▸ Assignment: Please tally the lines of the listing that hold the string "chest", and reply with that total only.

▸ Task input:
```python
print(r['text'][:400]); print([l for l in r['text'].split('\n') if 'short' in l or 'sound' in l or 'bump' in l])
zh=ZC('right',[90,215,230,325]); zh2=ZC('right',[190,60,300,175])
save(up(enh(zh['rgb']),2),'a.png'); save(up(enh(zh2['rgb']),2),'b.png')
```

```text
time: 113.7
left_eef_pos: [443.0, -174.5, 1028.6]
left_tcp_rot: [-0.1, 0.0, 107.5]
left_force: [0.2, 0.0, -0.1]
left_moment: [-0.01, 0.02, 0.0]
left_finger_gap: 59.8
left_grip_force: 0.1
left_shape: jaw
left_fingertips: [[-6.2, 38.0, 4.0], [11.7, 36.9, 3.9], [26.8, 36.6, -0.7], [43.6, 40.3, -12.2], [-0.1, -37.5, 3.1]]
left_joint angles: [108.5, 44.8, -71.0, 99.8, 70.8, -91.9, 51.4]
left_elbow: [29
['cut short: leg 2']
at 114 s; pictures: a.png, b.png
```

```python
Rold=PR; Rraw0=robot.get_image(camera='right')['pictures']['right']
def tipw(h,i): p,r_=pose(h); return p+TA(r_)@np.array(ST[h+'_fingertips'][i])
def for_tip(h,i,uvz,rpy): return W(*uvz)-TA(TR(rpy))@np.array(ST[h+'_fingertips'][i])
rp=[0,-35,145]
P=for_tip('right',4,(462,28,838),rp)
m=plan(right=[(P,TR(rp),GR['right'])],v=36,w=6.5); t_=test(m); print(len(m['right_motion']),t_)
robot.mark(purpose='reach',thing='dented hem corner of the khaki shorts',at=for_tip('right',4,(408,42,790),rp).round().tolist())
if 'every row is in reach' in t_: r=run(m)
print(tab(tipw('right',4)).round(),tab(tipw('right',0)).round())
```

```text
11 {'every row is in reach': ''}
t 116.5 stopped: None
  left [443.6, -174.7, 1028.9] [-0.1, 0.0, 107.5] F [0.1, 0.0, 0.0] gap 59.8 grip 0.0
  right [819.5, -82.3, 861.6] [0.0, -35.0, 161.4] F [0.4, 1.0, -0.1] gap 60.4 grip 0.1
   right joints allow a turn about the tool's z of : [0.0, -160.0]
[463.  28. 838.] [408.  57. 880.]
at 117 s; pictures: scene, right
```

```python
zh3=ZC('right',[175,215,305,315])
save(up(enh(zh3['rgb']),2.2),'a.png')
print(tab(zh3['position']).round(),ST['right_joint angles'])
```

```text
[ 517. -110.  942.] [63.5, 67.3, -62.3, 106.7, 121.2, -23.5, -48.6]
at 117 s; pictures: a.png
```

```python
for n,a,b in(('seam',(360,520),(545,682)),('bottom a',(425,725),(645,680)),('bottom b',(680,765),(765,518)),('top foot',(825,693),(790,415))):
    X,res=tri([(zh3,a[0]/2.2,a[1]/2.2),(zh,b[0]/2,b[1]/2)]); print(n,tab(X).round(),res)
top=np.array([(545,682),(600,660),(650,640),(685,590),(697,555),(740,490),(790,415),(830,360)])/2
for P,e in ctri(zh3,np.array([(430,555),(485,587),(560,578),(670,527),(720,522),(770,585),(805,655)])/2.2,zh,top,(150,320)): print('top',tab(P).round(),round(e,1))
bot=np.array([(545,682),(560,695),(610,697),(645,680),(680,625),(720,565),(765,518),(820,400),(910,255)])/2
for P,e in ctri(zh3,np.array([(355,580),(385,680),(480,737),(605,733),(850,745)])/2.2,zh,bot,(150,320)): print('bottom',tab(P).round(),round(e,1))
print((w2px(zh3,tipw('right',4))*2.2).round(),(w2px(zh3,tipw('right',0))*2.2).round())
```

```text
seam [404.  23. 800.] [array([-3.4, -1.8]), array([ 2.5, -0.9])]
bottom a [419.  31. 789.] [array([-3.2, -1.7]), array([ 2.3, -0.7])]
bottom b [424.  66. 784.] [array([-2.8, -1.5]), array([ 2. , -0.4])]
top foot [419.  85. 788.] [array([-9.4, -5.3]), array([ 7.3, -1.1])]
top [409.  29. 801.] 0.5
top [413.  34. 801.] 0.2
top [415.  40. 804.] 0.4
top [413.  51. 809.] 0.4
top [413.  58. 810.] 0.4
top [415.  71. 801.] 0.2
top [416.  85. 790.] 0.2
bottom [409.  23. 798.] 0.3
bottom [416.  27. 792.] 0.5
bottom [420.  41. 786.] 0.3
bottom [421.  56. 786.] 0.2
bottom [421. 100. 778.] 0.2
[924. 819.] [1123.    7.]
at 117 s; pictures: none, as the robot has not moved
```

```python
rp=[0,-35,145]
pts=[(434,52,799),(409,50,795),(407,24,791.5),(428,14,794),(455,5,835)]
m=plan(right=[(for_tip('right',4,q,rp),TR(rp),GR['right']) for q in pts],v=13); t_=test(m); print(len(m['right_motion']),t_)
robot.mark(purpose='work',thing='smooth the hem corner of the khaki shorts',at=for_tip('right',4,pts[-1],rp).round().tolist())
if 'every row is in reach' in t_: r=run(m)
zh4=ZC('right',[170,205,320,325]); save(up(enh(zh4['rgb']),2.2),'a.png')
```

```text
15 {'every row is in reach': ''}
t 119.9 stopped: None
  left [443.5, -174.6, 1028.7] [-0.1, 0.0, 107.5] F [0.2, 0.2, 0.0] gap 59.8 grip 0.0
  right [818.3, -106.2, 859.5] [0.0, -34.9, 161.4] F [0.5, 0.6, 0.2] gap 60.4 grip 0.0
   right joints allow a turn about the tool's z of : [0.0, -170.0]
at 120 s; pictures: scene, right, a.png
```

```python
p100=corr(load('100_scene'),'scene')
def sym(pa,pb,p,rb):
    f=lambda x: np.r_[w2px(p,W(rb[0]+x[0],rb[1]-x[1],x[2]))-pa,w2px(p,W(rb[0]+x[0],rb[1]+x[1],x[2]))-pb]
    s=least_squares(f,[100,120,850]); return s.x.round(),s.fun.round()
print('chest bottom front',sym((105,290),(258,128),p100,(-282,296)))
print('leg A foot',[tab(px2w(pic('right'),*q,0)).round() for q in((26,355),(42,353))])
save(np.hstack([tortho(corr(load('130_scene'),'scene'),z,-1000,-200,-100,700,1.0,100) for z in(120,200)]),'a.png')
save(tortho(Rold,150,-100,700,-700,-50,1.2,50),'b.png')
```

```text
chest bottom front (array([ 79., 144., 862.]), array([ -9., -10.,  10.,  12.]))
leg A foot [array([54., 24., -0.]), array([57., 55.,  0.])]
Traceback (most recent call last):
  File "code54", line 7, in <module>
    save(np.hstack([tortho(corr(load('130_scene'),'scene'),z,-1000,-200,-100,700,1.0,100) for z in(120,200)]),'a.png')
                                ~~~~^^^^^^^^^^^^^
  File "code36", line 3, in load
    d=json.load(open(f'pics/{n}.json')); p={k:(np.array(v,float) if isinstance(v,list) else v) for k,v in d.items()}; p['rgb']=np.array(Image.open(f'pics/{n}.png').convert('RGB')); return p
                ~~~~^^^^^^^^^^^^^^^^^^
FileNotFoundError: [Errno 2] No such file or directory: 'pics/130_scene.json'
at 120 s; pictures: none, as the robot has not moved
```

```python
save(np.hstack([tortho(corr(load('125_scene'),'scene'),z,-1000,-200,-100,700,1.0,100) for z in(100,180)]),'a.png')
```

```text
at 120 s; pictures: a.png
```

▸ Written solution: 2